Thena almost cringed at his choice of words. Instead, she smiled politely. “You knew my mother?”
“Not really. I worked beside her once or twice, but not much more than that. I just wanted to see Neenah’s little girl all grown up. She talked about you incessantly.”
She felt confusion spattering her brain. If he only worked with her mother once or twice then how did he know that her mother talked about her all the time? “So you still work here, in the ER?”

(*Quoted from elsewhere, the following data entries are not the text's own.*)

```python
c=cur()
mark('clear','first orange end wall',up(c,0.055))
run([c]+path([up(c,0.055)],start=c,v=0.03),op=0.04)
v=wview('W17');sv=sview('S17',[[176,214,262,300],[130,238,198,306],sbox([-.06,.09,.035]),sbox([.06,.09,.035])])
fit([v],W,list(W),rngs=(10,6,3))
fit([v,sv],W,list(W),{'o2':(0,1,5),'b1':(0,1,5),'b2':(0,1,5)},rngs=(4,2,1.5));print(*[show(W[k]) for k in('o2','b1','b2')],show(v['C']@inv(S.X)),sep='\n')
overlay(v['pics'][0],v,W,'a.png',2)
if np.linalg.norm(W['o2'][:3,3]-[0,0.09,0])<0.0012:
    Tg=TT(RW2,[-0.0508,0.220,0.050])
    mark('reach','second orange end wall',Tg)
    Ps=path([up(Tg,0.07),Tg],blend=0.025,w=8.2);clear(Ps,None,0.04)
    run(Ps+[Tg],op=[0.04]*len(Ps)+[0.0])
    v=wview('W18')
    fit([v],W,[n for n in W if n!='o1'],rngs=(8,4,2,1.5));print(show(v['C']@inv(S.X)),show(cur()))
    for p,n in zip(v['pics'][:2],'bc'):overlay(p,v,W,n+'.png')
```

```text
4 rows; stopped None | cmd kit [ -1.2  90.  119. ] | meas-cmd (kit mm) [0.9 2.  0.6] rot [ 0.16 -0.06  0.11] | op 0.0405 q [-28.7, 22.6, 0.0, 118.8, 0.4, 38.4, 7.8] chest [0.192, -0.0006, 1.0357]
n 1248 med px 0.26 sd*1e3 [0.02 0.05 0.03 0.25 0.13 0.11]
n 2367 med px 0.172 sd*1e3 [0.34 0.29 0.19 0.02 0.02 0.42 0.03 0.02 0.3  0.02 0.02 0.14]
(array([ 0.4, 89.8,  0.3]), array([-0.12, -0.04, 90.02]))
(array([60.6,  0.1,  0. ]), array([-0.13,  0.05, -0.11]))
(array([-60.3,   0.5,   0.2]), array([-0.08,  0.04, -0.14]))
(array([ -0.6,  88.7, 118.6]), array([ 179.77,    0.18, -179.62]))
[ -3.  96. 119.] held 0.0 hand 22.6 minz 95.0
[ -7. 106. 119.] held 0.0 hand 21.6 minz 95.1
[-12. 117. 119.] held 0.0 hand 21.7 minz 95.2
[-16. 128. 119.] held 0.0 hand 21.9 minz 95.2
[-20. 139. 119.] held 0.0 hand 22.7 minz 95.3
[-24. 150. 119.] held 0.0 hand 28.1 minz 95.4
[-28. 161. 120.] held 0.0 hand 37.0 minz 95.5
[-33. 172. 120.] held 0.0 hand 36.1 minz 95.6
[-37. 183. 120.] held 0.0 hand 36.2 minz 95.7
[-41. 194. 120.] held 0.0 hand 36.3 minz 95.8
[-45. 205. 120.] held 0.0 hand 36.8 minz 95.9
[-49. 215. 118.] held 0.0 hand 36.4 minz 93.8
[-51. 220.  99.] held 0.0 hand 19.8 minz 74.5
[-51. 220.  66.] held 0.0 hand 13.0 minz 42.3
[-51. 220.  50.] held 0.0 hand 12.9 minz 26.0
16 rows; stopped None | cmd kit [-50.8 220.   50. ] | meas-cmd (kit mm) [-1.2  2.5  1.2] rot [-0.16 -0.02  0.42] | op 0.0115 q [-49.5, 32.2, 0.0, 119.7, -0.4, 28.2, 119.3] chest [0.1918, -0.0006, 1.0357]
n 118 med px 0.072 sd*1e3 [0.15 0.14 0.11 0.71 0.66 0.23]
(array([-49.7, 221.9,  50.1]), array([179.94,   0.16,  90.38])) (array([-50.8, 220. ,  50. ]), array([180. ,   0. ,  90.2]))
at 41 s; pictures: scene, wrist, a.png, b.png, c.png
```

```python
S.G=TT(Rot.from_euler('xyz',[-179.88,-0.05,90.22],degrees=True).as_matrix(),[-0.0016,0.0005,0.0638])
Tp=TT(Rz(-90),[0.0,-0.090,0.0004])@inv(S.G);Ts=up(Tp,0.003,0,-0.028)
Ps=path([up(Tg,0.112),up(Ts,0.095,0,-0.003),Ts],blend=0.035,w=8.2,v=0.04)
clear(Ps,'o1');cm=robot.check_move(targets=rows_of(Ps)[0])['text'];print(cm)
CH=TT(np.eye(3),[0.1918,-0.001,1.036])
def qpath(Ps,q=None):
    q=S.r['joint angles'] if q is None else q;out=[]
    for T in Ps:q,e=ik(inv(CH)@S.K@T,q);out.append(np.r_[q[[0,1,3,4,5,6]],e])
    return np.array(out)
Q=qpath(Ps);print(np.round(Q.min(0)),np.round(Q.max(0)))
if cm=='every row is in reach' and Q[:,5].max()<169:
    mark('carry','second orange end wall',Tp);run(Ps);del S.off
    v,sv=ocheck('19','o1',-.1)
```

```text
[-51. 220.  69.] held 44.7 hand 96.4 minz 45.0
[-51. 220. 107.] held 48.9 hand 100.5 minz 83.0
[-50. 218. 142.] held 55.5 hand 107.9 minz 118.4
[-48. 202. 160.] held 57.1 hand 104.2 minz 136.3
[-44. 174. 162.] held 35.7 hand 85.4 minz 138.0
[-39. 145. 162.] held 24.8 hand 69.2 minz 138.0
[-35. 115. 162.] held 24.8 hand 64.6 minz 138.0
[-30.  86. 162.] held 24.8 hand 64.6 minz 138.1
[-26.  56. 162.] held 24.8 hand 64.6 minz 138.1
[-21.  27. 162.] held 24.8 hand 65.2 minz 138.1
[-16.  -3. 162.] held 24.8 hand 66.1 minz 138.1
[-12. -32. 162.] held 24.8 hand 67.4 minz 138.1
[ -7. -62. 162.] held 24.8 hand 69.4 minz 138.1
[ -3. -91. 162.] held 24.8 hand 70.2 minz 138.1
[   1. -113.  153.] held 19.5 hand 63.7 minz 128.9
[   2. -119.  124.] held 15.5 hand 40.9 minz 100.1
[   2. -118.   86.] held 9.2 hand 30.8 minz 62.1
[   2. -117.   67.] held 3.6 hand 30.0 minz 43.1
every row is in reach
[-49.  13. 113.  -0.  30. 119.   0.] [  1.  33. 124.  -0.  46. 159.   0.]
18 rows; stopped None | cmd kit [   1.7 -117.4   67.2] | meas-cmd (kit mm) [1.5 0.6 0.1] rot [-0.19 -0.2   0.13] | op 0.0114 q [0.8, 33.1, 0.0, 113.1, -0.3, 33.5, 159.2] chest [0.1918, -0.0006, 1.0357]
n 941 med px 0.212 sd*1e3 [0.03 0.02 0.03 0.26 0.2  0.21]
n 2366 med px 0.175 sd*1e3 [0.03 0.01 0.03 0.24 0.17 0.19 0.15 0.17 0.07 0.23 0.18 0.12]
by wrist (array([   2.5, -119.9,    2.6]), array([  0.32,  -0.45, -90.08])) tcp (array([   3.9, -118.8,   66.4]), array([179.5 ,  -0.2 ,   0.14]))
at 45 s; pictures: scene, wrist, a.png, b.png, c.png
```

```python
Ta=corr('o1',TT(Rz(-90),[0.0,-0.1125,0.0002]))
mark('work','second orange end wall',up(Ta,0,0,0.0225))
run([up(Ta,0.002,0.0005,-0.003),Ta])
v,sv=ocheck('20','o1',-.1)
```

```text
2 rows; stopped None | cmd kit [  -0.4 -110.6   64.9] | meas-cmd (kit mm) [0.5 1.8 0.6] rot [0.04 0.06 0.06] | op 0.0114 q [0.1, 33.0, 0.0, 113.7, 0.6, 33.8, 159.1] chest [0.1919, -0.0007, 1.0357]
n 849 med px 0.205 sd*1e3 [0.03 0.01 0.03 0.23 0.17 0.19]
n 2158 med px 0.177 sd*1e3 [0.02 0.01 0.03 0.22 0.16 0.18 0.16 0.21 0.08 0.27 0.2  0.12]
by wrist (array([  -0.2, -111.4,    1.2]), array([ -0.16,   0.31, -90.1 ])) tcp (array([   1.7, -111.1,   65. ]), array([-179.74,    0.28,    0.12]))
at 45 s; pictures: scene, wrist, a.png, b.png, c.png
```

“No, I’m a surgeon now. Much like your mother was, but there are times when I’m needed here at night. I cover here when I can. I like to try to make sure they have the best surgeons, even down here in the ER. I make a lot of money.” He looked her over from head to toe. “Not like these ER boys.”
She refrained from rolling her eyes. Did he think he was superior to the other doctors simply because he wasn’t dead smack in the middle of the carnage that rolled through the doors everyday and night? Did he think he could impress her with talk of money? What a jerk.